If you’re looking for programs in Colorado, check out our blog here.
Key takeaways
These 15 programs span research internships, clinical healthcare, mathematics, cybersecurity, computer science, music performance, and business, so students across a wide range of interests can find a relevant free option.
Several programs offer stipends or wages in addition to being free, including the Child Health Research Internship ($4,400 stipend), Medical Career Collaborative (Colorado minimum wage), and NIST SHIP, making them closer to paid workforce experiences.
Many programs are open to out-of-state or fully remote participants, including MITES Semester, NASA GL4HS, Girls Who Code Pathways, Columbia SEM, Veritas AI, and the Lumiere Research Inclusion Foundation.
Some programs provide tangible academic benefits beyond the summer, including college credit (CSU BIF, CSU NEF, CSU Business Summit), scholarship eligibility (CSU Business Summit up to $2,500), and conference travel funding (Child Health Research Internship, NASA GL4HS top teams).

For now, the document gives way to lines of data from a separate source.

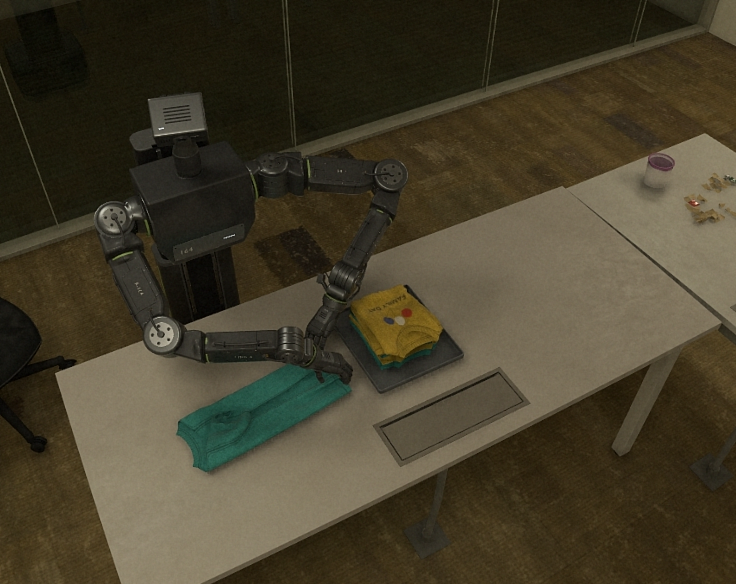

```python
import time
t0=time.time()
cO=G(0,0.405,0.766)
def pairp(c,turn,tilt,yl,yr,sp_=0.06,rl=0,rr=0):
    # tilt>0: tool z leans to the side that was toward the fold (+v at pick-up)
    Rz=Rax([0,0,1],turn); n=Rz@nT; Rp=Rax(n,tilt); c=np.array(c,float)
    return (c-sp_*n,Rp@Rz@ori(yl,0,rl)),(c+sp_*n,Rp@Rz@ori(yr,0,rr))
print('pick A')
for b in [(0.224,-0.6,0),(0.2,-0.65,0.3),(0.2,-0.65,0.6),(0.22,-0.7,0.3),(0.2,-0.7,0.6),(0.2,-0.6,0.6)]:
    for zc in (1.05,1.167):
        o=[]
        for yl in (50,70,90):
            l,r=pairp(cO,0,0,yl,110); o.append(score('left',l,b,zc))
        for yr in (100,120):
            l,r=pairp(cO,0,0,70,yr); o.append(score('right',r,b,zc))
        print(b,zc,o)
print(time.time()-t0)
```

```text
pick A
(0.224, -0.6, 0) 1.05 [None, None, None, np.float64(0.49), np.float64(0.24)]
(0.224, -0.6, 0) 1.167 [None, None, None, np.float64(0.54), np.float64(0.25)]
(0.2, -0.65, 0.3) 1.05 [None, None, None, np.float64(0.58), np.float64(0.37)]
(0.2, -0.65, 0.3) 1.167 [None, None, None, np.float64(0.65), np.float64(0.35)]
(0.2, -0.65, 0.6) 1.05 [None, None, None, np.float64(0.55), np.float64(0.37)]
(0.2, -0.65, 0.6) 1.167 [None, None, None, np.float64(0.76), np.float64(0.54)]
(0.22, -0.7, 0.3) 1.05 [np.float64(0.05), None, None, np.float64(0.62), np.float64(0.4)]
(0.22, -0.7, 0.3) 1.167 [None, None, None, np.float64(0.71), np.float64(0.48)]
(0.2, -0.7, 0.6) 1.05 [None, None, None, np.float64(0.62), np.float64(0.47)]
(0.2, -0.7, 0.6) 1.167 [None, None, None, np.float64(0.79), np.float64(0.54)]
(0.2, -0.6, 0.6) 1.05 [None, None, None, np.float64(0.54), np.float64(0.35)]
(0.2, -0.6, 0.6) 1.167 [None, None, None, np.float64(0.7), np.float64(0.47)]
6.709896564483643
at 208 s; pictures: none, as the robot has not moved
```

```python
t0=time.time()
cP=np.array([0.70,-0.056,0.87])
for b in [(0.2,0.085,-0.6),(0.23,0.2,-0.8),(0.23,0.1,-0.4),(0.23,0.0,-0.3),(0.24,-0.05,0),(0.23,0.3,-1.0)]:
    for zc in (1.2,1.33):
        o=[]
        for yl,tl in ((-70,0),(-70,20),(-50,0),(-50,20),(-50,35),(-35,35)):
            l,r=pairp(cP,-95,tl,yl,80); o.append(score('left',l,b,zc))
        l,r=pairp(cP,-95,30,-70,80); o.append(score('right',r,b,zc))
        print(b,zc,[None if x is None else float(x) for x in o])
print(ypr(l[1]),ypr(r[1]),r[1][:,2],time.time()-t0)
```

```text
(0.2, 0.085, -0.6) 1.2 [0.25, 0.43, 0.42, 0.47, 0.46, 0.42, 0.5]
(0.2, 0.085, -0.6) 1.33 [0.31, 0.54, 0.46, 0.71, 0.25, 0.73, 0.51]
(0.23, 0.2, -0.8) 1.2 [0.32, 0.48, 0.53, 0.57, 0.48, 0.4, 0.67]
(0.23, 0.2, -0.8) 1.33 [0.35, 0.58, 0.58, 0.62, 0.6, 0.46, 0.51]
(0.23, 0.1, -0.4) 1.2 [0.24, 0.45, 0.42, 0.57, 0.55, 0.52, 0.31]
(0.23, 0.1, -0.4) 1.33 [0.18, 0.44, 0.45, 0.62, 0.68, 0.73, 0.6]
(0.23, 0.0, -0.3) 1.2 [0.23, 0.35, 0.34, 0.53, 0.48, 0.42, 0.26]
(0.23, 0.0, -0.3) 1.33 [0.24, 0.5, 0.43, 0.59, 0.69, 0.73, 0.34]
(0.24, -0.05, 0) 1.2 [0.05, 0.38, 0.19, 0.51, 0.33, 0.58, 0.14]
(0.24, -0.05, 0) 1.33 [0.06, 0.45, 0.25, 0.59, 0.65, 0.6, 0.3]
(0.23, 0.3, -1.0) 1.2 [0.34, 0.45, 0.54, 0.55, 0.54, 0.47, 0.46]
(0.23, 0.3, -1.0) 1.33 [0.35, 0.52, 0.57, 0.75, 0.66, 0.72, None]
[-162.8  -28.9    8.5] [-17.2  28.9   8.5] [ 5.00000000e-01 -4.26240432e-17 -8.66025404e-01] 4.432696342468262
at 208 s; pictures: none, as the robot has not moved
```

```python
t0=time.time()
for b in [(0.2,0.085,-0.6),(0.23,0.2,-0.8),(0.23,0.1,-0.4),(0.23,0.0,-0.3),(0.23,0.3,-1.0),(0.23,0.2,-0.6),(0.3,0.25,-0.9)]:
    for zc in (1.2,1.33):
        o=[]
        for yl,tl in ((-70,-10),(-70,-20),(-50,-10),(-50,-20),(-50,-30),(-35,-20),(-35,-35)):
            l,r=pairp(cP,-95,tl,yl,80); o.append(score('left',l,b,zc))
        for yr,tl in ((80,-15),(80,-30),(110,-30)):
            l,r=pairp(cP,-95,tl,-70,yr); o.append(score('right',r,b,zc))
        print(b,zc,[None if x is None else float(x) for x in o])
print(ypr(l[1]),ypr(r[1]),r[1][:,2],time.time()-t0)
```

Application deadlines range from January to June, with several programs, such as GoGetMath, Sphinx Performance Academy, and Denver Museum of Nature and Science Teen Science Scholars, posting deadlines on a rolling basis without fixed dates.
1. NIST Summer High School Internship Program (SHIP)
Location: NIST Boulder Campus, Boulder, CO
Cost: Free
Acceptance rate: Not specified
Dates: June 22 – August 7
Application deadline: January 26
Eligibility: U.S. citizens who are current high school juniors and seniors with a minimum 3.0 GPA, and living within 50 miles of the Boulder, CO NIST campus
The National Institute of Standards and Technology houses six working research laboratories covering topics such as AI, quantum physics, cybersecurity, materials science, and forensic science, and SHIP places students in one of them for seven weeks alongside career scientists and engineers. Your specific research problem and mentor depend on which laboratory accepts you, and projects vary significantly in the technical skills they draw on, ranging from computer programming and data analysis to chemistry and electronics. Past participants have published findings in scientific journals alongside their mentors, worked on deep learning approaches to crystal structure classification, and explored spectroscopy in space-related applications. A background in Python, physics, or computer programming is useful, though students with different starting points come through the program and get matched to projects accordingly.
2. Veritas AI’s AI Fellowship
Location: Virtual
Cost: Varies depending on program type; full financial aid available
Acceptance rate/cohort size: Selective
Dates: Vary by cohort: Spring, Summer, Fall, and Winter
Application Deadline: Spring (January), Summer (May), Fall (September), and Winter (November). You can apply to the program here.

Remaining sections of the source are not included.